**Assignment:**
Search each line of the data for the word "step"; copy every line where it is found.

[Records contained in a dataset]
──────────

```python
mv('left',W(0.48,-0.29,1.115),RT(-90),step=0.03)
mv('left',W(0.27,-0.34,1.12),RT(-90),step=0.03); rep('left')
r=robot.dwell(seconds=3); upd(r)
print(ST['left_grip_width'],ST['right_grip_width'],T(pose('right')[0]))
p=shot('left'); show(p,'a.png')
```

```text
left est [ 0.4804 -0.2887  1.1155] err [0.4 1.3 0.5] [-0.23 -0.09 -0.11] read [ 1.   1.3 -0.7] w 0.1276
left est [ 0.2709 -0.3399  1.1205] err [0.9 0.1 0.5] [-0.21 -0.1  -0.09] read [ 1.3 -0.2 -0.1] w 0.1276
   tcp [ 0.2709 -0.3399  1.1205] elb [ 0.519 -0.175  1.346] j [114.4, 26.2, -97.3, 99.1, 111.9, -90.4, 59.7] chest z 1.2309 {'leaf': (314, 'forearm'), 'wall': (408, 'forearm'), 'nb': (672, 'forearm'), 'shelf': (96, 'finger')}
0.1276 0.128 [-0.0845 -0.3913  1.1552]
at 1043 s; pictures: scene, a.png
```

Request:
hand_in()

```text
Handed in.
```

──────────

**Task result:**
mv('left',W(0.48,-0.29,1.115),RT(-90),step=0.03)
mv('left',W(0.27,-0.34,1.12),RT(-90),step=0.03); rep('left')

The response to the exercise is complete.